You don’t actually need to workout more often and for longer. This week of the Get Your Body Right series puts you on the path to seeing results and change

This is week five of the Get Your Body Right series.
This is week five of the Get Your Body Right series.

The biggest reason people don’t see results in their workout is because they don’t know about the principle of “progressive overload”, experts say.

So in week five of the Get Your Body Right series we are introducing it with items you can find around your house, so there’s no barriers to stopping you.

You can start with a water bottle then try something heavier like a laundry bottle.

Titled Sports and Exercise Physiotherapist Chris Williams, who is part of the Australian Physiotherapy Association, said people often fell into the trap of increasing the quantity of what they were doing rather than increasing the difficulty.
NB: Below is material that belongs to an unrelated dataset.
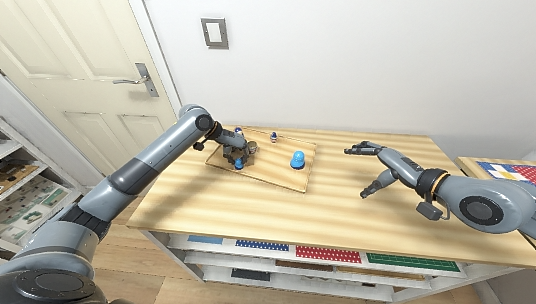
Brandon Demura uses a laundry detergent bottle to demonstrate progressive overload. Picture: Tony Gough
Brandon Demura uses a laundry detergent bottle to demonstrate progressive overload. Picture: Tony Gough

“When you start to manipulate training variables such as intensity, so adding load, we would term that progressive overload,” he said.

“That’s one of the key training principles required to successfully integrate a program that’s going to create change.”
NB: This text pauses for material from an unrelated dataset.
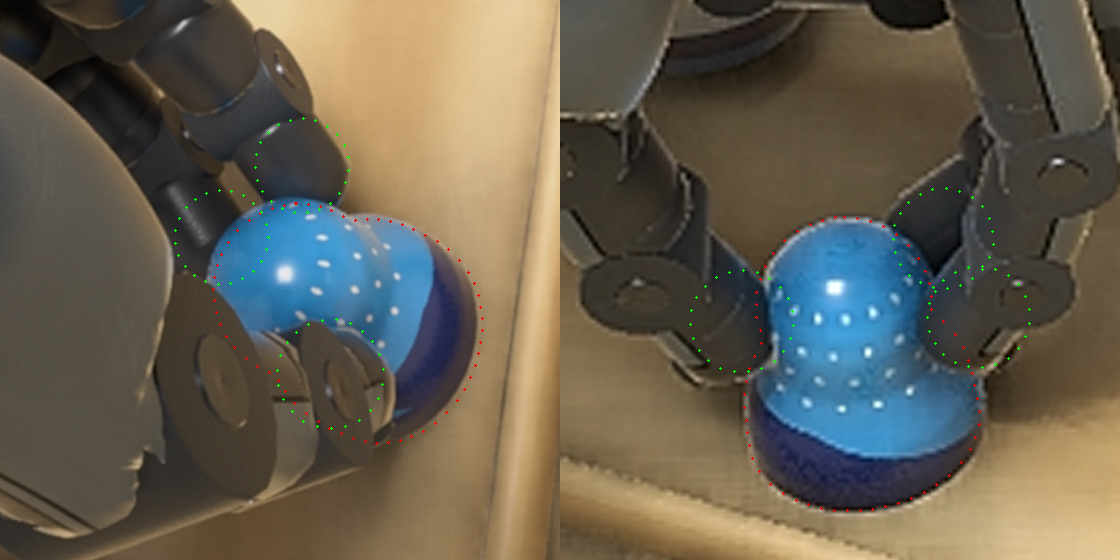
He said it not only improved function and decreased pain but would also make you look better in time.

“Often people go and exercise without adding load and they will just do more and more until the stage they will just get themselves injured or until they are sore as opposed to actually improving the capacity of the tissue so it can deal with more,” he said.

“(Progressive overload) actually helps people maintain what they like to do … but the longer you do it the more you’re going to get the extra benefits.”

Brandon Demura doing a tricep extension with a household item. Picture: Tony Gough
Brandon Demura doing a tricep extension with a household item. Picture: Tony Gough

This was because it made the muscle or tissue capable of doing more.

“Basically, when we’re looking to get from A to B – such as strength or improve the capacity of a muscle – we would begin with a dose, usually that dose would be a lower intensity and a higher volume,” he said.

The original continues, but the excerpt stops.